Roger Phillips, Ph.D., professor of earth and planetary sciences in Arts & Sciences and director of the McDonnell Center for Space Sciences, was awarded the G.K. Gilbert Award at the Geological Society of America’s annual meeting Nov. 2-5 in Seattle.
The award is named for G.K. Gilbert, who 100 years ago clearly recognized the importance of a planetary perspective in solving terrestrial geologic problems.
The Gilbert award is presented annually for outstanding contributions to the solution of fundamental problems in planetary geology in the broadest sense, which includes geochemistry, mineralogy, petrology, geophysics, geologic mapping and remote sensing. Such contributions may consist either of a single outstanding publication or a series of publications that has had great influence in the field.

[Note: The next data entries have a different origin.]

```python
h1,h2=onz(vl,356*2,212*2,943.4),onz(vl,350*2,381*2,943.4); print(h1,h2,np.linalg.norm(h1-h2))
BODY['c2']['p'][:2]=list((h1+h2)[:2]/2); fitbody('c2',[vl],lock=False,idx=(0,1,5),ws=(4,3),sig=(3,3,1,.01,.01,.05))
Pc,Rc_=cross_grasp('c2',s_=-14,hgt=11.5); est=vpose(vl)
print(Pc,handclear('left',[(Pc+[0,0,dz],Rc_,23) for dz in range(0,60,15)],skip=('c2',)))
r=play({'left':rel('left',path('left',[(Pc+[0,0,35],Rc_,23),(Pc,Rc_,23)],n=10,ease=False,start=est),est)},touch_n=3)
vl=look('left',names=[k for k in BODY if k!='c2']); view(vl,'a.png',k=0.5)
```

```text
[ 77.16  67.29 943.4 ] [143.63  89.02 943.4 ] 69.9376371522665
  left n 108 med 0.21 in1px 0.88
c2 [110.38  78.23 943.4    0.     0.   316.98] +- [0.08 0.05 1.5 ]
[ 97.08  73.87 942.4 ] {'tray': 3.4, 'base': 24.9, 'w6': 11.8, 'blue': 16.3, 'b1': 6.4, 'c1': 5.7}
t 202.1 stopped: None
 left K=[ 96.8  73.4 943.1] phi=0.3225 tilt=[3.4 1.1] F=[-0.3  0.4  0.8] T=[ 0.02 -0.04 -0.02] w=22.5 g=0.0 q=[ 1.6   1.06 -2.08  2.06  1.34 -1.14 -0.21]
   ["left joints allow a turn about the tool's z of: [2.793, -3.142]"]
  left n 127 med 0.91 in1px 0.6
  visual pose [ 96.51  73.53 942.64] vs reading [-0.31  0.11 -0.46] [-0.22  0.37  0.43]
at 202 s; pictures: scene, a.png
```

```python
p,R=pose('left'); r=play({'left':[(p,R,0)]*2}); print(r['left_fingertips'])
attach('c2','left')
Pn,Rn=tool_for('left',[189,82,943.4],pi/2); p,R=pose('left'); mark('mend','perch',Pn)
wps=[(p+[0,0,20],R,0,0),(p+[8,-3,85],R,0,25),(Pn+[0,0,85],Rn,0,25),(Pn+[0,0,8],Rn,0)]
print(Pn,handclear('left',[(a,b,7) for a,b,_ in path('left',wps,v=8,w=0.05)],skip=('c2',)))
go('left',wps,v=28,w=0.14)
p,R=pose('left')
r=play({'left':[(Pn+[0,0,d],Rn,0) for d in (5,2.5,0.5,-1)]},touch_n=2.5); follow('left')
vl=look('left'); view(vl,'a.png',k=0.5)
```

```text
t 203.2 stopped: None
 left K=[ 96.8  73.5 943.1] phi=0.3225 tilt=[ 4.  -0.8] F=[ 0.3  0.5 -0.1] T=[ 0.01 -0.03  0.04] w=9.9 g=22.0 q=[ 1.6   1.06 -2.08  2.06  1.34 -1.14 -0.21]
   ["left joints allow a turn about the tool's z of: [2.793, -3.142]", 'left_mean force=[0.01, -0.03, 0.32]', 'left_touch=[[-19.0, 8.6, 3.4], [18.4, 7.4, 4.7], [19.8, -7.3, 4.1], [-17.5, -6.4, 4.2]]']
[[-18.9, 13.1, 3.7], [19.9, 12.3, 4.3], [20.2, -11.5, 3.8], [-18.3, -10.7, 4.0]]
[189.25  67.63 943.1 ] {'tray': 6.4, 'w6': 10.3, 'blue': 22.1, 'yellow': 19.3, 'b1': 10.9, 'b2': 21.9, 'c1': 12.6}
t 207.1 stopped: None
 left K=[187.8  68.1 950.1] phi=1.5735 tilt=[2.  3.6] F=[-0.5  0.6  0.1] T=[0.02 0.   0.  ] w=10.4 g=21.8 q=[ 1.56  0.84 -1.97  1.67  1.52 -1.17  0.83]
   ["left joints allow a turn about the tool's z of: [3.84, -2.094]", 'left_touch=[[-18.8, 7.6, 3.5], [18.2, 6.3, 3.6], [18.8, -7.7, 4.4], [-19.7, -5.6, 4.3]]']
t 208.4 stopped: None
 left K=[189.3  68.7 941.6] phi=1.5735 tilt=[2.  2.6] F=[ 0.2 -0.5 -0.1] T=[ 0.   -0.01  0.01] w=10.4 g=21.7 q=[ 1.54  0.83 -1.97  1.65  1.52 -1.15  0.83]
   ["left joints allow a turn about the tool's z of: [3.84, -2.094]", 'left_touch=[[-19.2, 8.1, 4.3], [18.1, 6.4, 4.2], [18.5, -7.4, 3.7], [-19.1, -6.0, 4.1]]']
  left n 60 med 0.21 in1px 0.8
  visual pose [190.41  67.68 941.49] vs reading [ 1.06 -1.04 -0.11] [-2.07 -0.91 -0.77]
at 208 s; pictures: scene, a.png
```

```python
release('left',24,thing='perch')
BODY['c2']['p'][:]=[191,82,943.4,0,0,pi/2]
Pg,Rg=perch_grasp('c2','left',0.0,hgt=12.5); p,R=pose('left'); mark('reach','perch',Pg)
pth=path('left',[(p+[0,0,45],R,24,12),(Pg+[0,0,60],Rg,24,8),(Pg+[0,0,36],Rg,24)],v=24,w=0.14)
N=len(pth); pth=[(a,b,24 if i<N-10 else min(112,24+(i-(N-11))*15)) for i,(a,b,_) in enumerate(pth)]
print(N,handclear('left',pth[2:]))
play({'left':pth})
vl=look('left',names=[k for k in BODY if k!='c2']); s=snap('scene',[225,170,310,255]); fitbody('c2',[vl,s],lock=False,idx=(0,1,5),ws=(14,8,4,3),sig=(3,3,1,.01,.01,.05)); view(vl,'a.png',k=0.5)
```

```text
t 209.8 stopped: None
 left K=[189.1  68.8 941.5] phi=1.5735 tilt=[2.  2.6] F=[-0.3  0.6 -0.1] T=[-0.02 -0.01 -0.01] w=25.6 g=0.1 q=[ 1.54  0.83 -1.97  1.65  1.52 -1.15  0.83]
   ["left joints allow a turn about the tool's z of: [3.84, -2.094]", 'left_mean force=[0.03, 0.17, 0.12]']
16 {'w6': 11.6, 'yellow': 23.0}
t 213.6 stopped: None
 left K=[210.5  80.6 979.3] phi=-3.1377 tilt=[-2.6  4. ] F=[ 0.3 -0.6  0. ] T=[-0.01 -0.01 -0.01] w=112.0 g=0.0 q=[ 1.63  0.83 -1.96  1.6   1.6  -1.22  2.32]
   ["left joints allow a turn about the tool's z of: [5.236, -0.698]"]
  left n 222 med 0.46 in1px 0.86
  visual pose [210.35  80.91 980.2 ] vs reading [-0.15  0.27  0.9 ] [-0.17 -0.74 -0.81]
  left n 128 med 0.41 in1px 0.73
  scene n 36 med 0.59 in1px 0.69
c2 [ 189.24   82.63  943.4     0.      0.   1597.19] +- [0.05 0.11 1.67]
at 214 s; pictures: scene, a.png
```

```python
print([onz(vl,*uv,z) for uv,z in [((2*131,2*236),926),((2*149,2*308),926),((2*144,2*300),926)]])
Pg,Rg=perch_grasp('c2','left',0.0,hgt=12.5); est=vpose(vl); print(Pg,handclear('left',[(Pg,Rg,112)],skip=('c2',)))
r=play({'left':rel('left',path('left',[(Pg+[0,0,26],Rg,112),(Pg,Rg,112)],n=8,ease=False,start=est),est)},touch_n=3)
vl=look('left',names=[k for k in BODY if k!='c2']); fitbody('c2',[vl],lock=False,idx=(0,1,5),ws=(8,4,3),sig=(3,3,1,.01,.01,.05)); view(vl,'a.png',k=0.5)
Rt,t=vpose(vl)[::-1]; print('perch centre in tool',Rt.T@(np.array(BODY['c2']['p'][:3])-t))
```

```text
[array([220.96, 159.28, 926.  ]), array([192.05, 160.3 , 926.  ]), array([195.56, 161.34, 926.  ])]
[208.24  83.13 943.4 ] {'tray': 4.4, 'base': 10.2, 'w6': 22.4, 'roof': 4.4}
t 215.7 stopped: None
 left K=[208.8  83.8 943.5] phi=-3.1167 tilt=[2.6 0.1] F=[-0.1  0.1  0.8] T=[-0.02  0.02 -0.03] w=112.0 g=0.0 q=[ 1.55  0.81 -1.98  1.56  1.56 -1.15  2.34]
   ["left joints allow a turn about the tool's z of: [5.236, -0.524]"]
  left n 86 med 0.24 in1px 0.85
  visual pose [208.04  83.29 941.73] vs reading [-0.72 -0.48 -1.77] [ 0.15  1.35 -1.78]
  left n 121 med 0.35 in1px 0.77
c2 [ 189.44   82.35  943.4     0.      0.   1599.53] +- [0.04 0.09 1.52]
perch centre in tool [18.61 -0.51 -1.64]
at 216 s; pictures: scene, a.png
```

Raymond E. Arvidson, Ph.D., the James S. McDonnell Distinguished University Professor and chair of earth and planetary sciences, presented the citation. Among his comments, Arvidson praised his colleague’s career achievements.
“Roger’s scientific accomplishments are extraordinary in both scope and depth, as demonstrated by publication of 135 peer-reviewed papers and book chapters covering the Earth, moon, Mars, Venus, Mercury and the icy satellites of the outer planets,” Arvidson said.
“Techniques that have been employed in his studies have focused on gravity mapping and geodynamical modeling, but have included magnetics, seismic, radar sounding and image analyses.”